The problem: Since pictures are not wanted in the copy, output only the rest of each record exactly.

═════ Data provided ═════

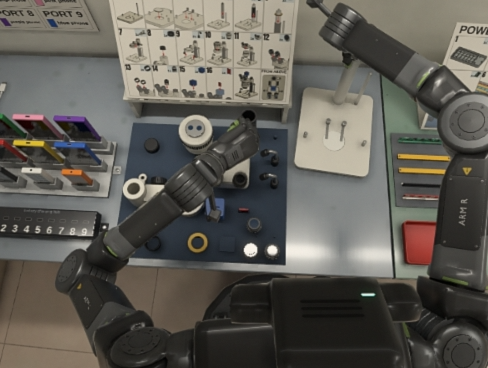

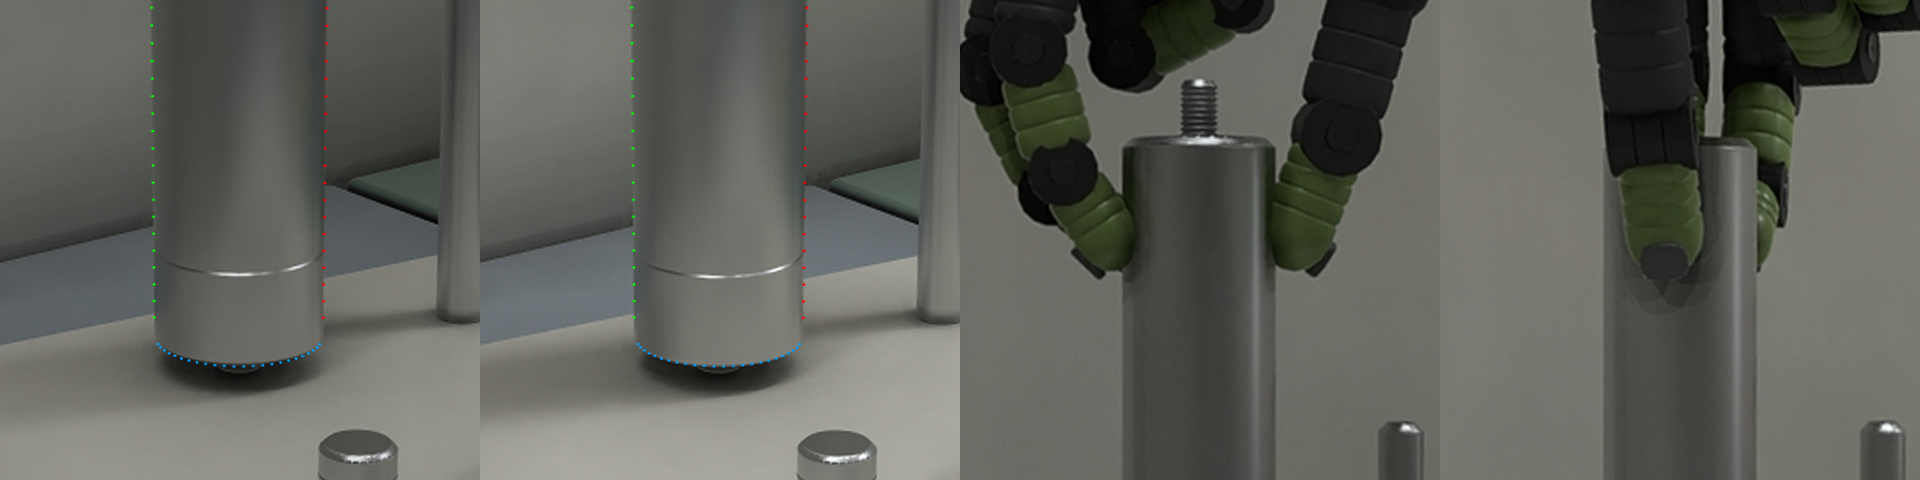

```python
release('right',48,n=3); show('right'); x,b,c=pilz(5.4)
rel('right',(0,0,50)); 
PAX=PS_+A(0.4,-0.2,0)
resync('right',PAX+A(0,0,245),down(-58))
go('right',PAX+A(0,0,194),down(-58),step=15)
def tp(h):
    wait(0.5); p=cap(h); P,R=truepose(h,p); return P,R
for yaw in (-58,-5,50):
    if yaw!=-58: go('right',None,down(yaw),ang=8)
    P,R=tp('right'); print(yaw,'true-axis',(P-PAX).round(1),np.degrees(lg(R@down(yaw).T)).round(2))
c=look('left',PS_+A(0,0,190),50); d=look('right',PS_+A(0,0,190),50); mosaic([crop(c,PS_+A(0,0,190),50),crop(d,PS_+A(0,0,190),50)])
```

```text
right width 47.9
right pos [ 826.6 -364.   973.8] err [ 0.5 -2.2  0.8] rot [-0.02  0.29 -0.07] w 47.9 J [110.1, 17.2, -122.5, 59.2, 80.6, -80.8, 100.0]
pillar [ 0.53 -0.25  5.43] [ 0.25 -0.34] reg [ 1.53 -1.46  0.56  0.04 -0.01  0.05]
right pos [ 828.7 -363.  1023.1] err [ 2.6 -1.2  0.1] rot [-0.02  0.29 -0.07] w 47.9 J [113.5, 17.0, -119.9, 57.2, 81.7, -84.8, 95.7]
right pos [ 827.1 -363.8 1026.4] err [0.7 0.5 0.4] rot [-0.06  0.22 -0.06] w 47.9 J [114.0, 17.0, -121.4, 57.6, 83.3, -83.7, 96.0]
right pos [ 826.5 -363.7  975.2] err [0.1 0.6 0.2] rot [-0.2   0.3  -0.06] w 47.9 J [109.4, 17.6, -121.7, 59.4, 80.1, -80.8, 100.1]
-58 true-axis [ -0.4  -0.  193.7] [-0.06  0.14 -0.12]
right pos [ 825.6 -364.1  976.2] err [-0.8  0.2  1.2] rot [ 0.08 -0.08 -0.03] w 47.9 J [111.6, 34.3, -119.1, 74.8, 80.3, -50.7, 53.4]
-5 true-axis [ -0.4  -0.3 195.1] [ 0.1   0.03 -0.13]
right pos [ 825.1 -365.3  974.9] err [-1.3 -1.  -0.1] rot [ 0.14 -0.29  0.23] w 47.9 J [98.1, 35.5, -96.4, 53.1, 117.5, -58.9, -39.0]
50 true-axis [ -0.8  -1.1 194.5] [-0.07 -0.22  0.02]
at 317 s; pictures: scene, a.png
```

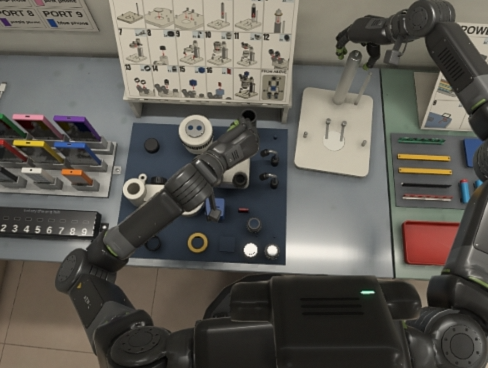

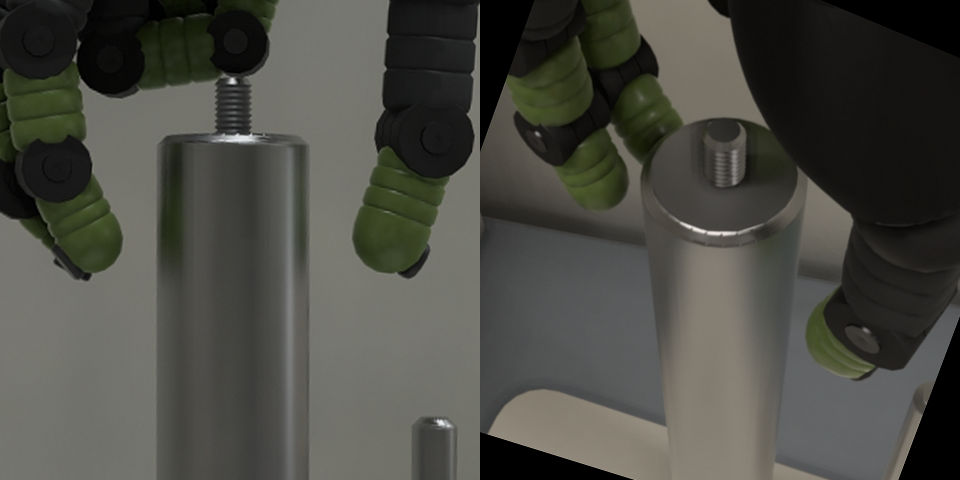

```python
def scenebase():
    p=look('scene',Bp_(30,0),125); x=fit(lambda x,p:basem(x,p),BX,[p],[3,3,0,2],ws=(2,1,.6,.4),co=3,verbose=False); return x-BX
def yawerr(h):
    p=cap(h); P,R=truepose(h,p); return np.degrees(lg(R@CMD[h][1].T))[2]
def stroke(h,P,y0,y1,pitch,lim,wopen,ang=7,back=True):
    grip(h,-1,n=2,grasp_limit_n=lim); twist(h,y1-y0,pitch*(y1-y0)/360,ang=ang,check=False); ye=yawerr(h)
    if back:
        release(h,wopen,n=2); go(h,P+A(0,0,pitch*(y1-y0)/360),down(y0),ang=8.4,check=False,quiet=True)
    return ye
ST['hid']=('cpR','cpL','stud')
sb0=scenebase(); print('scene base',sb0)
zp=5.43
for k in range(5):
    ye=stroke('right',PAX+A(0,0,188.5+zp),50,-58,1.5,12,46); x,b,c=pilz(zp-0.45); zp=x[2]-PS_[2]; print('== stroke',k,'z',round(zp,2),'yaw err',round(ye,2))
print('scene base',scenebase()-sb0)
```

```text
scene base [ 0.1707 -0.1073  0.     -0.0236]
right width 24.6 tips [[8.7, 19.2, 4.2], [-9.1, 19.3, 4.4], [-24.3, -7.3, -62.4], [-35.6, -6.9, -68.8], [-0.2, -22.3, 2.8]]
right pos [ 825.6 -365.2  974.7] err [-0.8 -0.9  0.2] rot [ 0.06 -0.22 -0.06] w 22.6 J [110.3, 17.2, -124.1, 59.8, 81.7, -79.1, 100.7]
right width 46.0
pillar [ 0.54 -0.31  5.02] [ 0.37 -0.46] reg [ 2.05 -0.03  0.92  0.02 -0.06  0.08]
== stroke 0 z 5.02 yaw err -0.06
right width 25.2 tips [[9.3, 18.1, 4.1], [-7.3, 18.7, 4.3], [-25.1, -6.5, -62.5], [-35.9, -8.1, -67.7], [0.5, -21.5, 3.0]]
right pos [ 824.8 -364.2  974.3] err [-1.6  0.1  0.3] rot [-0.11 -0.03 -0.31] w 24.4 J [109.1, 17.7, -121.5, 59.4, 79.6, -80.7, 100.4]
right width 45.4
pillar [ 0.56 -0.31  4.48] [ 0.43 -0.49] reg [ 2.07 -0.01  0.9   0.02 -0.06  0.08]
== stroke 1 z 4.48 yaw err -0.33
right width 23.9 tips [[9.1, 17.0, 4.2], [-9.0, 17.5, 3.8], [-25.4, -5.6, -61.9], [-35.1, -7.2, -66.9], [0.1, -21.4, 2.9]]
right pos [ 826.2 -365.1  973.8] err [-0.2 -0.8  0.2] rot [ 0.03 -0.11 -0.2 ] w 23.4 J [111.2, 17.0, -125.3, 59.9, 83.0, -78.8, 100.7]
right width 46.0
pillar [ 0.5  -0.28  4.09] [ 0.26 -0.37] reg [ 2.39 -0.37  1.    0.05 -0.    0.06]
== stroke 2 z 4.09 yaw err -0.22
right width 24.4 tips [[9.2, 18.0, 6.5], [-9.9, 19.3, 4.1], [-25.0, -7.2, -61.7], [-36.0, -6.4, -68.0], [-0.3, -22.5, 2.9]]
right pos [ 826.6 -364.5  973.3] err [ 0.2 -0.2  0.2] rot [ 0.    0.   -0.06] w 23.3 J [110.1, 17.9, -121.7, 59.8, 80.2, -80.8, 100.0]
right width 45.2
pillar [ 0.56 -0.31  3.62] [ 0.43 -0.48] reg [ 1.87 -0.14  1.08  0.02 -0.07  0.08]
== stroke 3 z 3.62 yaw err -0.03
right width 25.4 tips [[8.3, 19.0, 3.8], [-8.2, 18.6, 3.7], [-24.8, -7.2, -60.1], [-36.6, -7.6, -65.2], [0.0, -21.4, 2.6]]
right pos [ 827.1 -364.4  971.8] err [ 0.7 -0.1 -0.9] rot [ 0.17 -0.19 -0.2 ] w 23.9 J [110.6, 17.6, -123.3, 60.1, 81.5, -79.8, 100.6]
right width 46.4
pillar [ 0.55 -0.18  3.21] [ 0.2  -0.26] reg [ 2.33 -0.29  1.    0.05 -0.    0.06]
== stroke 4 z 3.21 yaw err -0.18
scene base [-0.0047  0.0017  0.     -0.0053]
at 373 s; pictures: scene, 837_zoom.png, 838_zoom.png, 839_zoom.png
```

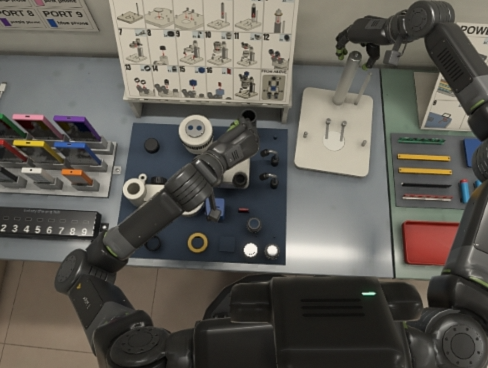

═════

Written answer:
```python
release('right',48,n=3); show('right'); x,b,c=pilz(5.4)
rel('right',(0,0,50)); 
PAX=PS_+A(0.4,-0.2,0)
resync('right',PAX+A(0,0,245),down(-58))
go('right',PAX+A(0,0,194),down(-58),step=15)
def tp(h):
    wait(0.5); p=cap(h); P,R=truepose(h,p); return P,R
for yaw in (-58,-5,50):
    if yaw!=-58: go('right',None,down(yaw),ang=8)
    P,R=tp('right'); print(yaw,'true-axis',(P-PAX).round(1),np.degrees(lg(R@down(yaw).T)).round(2))
c=look('left',PS_+A(0,0,190),50); d=look('right',PS_+A(0,0,190),50); mosaic([crop(c,PS_+A(0,0,190),50),crop(d,PS_+A(0,0,190),50)])
```

```text
right width 47.9
right pos [ 826.6 -364.   973.8] err [ 0.5 -2.2  0.8] rot [-0.02  0.29 -0.07] w 47.9 J [110.1, 17.2, -122.5, 59.2, 80.6, -80.8, 100.0]
pillar [ 0.53 -0.25  5.43] [ 0.25 -0.34] reg [ 1.53 -1.46  0.56  0.04 -0.01  0.05]
right pos [ 828.7 -363.  1023.1] err [ 2.6 -1.2  0.1] rot [-0.02  0.29 -0.07] w 47.9 J [113.5, 17.0, -119.9, 57.2, 81.7, -84.8, 95.7]
right pos [ 827.1 -363.8 1026.4] err [0.7 0.5 0.4] rot [-0.06  0.22 -0.06] w 47.9 J [114.0, 17.0, -121.4, 57.6, 83.3, -83.7, 96.0]
right pos [ 826.5 -363.7  975.2] err [0.1 0.6 0.2] rot [-0.2   0.3  -0.06] w 47.9 J [109.4, 17.6, -121.7, 59.4, 80.1, -80.8, 100.1]
-58 true-axis [ -0.4  -0.  193.7] [-0.06  0.14 -0.12]
right pos [ 825.6 -364.1  976.2] err [-0.8  0.2  1.2] rot [ 0.08 -0.08 -0.03] w 47.9 J [111.6, 34.3, -119.1, 74.8, 80.3, -50.7, 53.4]
-5 true-axis [ -0.4  -0.3 195.1] [ 0.1   0.03 -0.13]
right pos [ 825.1 -365.3  974.9] err [-1.3 -1.  -0.1] rot [ 0.14 -0.29  0.23] w 47.9 J [98.1, 35.5, -96.4, 53.1, 117.5, -58.9, -39.0]
50 true-axis [ -0.8  -1.1 194.5] [-0.07 -0.22  0.02]
at 317 s; pictures: scene, a.png
```



```python
def scenebase():
    p=look('scene',Bp_(30,0),125); x=fit(lambda x,p:basem(x,p),BX,[p],[3,3,0,2],ws=(2,1,.6,.4),co=3,verbose=False); return x-BX
def yawerr(h):
    p=cap(h); P,R=truepose(h,p); return np.degrees(lg(R@CMD[h][1].T))[2]
def stroke(h,P,y0,y1,pitch,lim,wopen,ang=7,back=True):
    grip(h,-1,n=2,grasp_limit_n=lim); twist(h,y1-y0,pitch*(y1-y0)/360,ang=ang,check=False); ye=yawerr(h)
    if back:
        release(h,wopen,n=2); go(h,P+A(0,0,pitch*(y1-y0)/360),down(y0),ang=8.4,check=False,quiet=True)
    return ye
ST['hid']=('cpR','cpL','stud')
sb0=scenebase(); print('scene base',sb0)
zp=5.43
for k in range(5):
    ye=stroke('right',PAX+A(0,0,188.5+zp),50,-58,1.5,12,46); x,b,c=pilz(zp-0.45); zp=x[2]-PS_[2]; print('== stroke',k,'z',round(zp,2),'yaw err',round(ye,2))
print('scene base',scenebase()-sb0)
```

```text
scene base [ 0.1707 -0.1073  0.     -0.0236]
right width 24.6 tips [[8.7, 19.2, 4.2], [-9.1, 19.3, 4.4], [-24.3, -7.3, -62.4], [-35.6, -6.9, -68.8], [-0.2, -22.3, 2.8]]
right pos [ 825.6 -365.2  974.7] err [-0.8 -0.9  0.2] rot [ 0.06 -0.22 -0.06] w 22.6 J [110.3, 17.2, -124.1, 59.8, 81.7, -79.1, 100.7]
right width 46.0
pillar [ 0.54 -0.31  5.02] [ 0.37 -0.46] reg [ 2.05 -0.03  0.92  0.02 -0.06  0.08]
== stroke 0 z 5.02 yaw err -0.06
right width 25.2 tips [[9.3, 18.1, 4.1], [-7.3, 18.7, 4.3], [-25.1, -6.5, -62.5], [-35.9, -8.1, -67.7], [0.5, -21.5, 3.0]]
right pos [ 824.8 -364.2  974.3] err [-1.6  0.1  0.3] rot [-0.11 -0.03 -0.31] w 24.4 J [109.1, 17.7, -121.5, 59.4, 79.6, -80.7, 100.4]
right width 45.4
pillar [ 0.56 -0.31  4.48] [ 0.43 -0.49] reg [ 2.07 -0.01  0.9   0.02 -0.06  0.08]
== stroke 1 z 4.48 yaw err -0.33
right width 23.9 tips [[9.1, 17.0, 4.2], [-9.0, 17.5, 3.8], [-25.4, -5.6, -61.9], [-35.1, -7.2, -66.9], [0.1, -21.4, 2.9]]
right pos [ 826.2 -365.1  973.8] err [-0.2 -0.8  0.2] rot [ 0.03 -0.11 -0.2 ] w 23.4 J [111.2, 17.0, -125.3, 59.9, 83.0, -78.8, 100.7]
right width 46.0
pillar [ 0.5  -0.28  4.09] [ 0.26 -0.37] reg [ 2.39 -0.37  1.    0.05 -0.    0.06]
== stroke 2 z 4.09 yaw err -0.22
right width 24.4 tips [[9.2, 18.0, 6.5], [-9.9, 19.3, 4.1], [-25.0, -7.2, -61.7], [-36.0, -6.4, -68.0], [-0.3, -22.5, 2.9]]
right pos [ 826.6 -364.5  973.3] err [ 0.2 -0.2  0.2] rot [ 0.    0.   -0.06] w 23.3 J [110.1, 17.9, -121.7, 59.8, 80.2, -80.8, 100.0]
right width 45.2
pillar [ 0.56 -0.31  3.62] [ 0.43 -0.48] reg [ 1.87 -0.14  1.08  0.02 -0.07  0.08]
== stroke 3 z 3.62 yaw err -0.03
right width 25.4 tips [[8.3, 19.0, 3.8], [-8.2, 18.6, 3.7], [-24.8, -7.2, -60.1], [-36.6, -7.6, -65.2], [0.0, -21.4, 2.6]]
right pos [ 827.1 -364.4  971.8] err [ 0.7 -0.1 -0.9] rot [ 0.17 -0.19 -0.2 ] w 23.9 J [110.6, 17.6, -123.3, 60.1, 81.5, -79.8, 100.6]
right width 46.4
pillar [ 0.55 -0.18  3.21] [ 0.2  -0.26] reg [ 2.33 -0.29  1.    0.05 -0.    0.06]
== stroke 4 z 3.21 yaw err -0.18
scene base [-0.0047  0.0017  0.     -0.0053]
at 373 s; pictures: scene, 837_zoom.png, 838_zoom.png, 839_zoom.png
```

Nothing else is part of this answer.